Luego, Cuco, que así se llamaba el perro, creció y sus aventuras se volvieron más inmensas, como sus robos. Una noche subía a la mesa, ya sin ayuda de Huesos, para robarse las carnes frías de la pizza. Solo eso y el queso jamás lo comió, hasta eso. Otra, robaba la comida de sus otros hermanos de convivencia, que murieron por vejez. Una más, a base de un engaño bien planificado, hizo que Huesos pidiera cariño a un invitado, quien lo hizo creyendo el engaño, y luego robó la salchicha del hot-dog, que lo repartió en partes iguales con su cómplice. Todos estos hurtos, estas gitanerías, comprobaban que el tamaño poco le importaba y vivía en el mundo.

Por otro lado, Cuco estuvo en los momentos más afortunados de mi hermano, desde sus primeras cirugías como estudiante de veterinaria hasta la apertura de su clínica. No era desconocido para amigos y colegas que Cuco estuviera con los pacientes, cuidando de ellos para que no se angustiaran. Los perros y los gatos también se estresan cuando van al médico. Cuco no podía acercar algún instrumento quirúrgico, pero su presencia calmaba a los pacientes.

Era así también con los humanos. Cuando yo enfermaba, se sentaba con Huesos a un lado de la cama y no permitían que se acercaran desconocidos, salvo mis padres. Hacía lo mismo con mi hermano y mis padres. Tan pequeño, pero con la fortaleza de un Atlas para cargar con el dolor de los demás. Cuando Cuco enfermaba, la casa no era la misma. Silenciosa, pues siempre hacía toda clase de ruidos, desde ladridos hasta las carreras que hacía en casa. Ladrido constante y presiones de patas sobre el suelo. Sin embargo, todo se volvía luz y sonido cuando recuperaba la salud.

Los años vinieron, Cuco creció más y viajó por muchas partes. Quizás conoció más ciudades que cualquiera de los humanos con los que se relacionó. Desde las ciudades hasta las playas, siempre con la cabeza fuera del auto para sentir la brisa. Cuco giraba con el mundo, sentía en sus patitas lo que la vida le deparaba, buenas o malas experiencias o acciones.

No hablaba, pero tenía sus formas para comunicarse, ladridos, gruñidos, golpes con la patita y empujones con la cabeza. “Trompear, ladrar y molestar”. Por eso, el silencio y lo estático realmente fueron sus enemigos. Yo creo que los odiaba, tanto como para volver cualquier acción en una fiesta: su manera de combatirlos.

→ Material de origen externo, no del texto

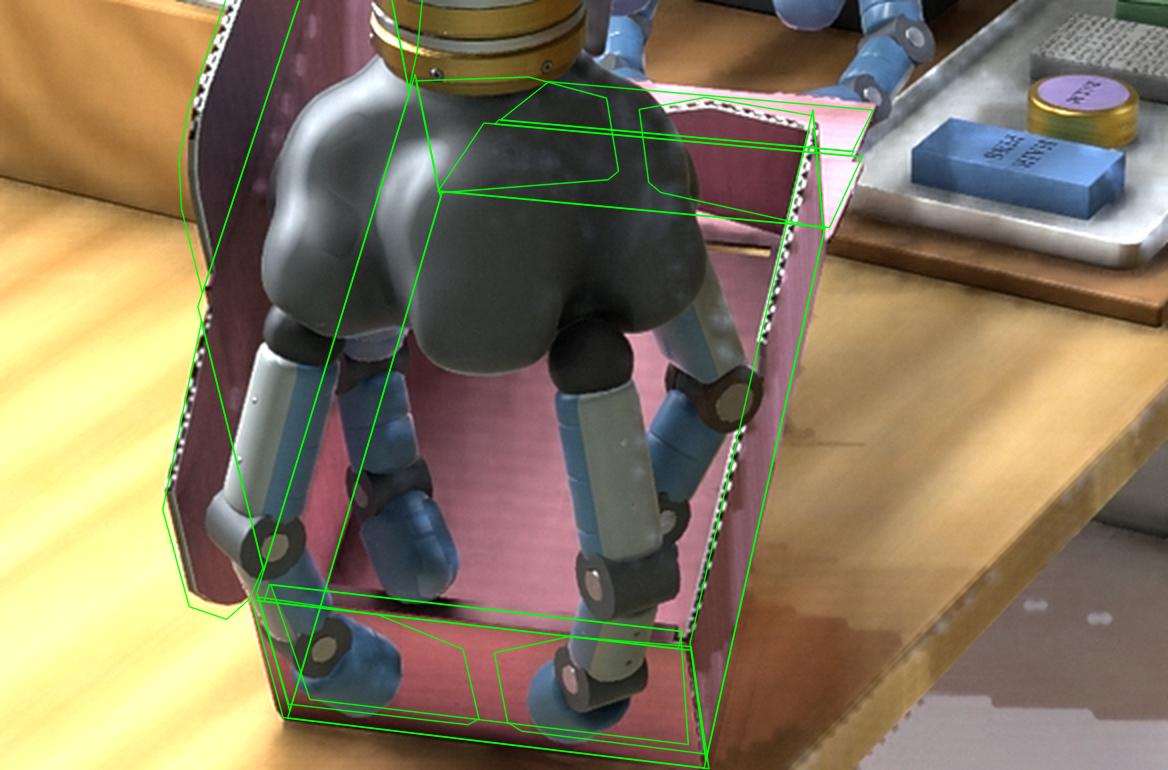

Tenía una forma peculiar de pedir jamón o algún otro premio. Miraba fijamente, le brillaban los ojos, no dejaba de mover la cola y ladrar. Yo le decía, más que travesura era parte de nuestro ritual, que me llevara al lugar en donde quería. Bajábamos las escaleras y miraba el refrigerador, luego a mí. Lo abría y le daba el jamón. Él lo tomaba con mucha alegría. Esa era una forma en la que nos entendíamos.

El tiempo y la vejez se le vinieron encima sobre sus patas cortas, así como sus enfermedades. Ya no escalaba ropa ni robaba, pero siempre tuvo una mordida o un ladrido para recordarnos y exigirnos comida y mimos hasta sus últimos días.